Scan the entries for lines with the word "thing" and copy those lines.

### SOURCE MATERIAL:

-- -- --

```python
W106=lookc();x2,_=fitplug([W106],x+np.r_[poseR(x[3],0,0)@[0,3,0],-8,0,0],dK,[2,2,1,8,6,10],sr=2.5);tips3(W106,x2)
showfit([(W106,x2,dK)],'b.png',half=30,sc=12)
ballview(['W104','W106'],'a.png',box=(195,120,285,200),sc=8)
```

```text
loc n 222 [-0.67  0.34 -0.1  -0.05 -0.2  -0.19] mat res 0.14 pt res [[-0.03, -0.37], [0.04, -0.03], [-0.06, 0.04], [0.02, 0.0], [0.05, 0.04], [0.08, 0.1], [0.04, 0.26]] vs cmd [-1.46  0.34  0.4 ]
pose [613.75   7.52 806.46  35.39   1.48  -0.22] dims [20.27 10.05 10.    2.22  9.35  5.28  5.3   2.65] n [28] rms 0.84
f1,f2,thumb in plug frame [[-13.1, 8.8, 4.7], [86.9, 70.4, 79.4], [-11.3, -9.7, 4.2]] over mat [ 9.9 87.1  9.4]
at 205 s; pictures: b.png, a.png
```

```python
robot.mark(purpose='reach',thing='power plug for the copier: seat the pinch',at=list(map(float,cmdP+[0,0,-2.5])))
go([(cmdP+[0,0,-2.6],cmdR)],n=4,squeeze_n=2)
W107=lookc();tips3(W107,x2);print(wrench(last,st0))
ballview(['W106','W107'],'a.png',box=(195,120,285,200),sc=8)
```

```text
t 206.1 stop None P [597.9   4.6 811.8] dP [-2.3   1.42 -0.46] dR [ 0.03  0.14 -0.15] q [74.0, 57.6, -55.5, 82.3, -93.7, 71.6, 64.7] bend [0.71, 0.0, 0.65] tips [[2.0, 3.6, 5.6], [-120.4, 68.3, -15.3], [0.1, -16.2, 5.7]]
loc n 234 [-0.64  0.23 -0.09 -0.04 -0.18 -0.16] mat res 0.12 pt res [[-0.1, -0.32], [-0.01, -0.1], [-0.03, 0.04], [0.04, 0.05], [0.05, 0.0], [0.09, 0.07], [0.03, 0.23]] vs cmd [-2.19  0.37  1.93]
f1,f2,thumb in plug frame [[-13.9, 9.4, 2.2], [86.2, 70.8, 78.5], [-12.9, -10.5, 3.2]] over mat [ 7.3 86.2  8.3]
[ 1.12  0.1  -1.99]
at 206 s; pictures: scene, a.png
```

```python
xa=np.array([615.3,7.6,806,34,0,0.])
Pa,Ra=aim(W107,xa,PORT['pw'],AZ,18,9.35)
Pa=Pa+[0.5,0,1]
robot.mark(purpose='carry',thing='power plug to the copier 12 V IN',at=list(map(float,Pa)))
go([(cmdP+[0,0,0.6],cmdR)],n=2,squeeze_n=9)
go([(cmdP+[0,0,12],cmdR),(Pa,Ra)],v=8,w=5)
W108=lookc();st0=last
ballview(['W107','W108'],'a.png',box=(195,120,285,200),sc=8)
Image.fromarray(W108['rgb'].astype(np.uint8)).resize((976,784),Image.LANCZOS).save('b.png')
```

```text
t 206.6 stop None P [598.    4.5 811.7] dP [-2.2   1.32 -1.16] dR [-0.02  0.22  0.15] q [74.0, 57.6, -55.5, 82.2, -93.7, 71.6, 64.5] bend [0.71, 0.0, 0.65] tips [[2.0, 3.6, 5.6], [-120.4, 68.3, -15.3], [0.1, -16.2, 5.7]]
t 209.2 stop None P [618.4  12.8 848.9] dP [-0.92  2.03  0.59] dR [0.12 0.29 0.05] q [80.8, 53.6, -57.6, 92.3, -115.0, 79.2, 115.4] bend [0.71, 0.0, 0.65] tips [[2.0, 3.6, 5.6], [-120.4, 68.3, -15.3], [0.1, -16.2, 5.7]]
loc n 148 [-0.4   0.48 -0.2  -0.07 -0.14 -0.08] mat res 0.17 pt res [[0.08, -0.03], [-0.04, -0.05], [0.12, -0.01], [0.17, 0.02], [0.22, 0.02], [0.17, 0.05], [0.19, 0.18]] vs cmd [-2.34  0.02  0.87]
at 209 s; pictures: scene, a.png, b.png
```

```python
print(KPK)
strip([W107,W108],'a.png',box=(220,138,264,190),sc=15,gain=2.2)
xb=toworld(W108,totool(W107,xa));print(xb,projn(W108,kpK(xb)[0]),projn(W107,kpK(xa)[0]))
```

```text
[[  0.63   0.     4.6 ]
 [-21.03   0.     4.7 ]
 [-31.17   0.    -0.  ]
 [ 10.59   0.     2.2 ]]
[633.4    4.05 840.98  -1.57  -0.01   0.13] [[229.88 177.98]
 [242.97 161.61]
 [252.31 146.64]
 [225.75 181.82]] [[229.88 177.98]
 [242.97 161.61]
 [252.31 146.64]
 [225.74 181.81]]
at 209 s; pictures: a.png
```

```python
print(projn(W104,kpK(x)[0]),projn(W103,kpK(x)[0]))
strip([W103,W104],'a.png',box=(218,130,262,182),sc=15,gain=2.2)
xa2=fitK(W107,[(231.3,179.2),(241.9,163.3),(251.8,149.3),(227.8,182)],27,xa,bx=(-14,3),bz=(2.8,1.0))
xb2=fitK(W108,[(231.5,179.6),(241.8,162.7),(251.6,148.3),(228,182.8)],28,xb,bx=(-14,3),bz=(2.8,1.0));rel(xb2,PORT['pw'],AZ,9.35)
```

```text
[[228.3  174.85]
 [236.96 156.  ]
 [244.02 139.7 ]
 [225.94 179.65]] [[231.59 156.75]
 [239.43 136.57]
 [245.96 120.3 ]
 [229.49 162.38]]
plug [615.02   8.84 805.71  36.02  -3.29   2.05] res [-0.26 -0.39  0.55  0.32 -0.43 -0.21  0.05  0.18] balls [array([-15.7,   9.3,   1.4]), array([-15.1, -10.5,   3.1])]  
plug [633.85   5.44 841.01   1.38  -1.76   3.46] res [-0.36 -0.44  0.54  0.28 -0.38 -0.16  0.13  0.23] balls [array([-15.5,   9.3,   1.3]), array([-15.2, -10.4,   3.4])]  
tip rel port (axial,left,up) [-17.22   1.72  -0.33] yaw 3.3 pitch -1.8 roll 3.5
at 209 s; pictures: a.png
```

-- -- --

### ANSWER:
robot.mark(purpose='reach',thing='power plug for the copier: seat the pinch',at=list(map(float,cmdP+[0,0,-2.5])))
robot.mark(purpose='carry',thing='power plug to the copier 12 V IN',at=list(map(float,Pa)))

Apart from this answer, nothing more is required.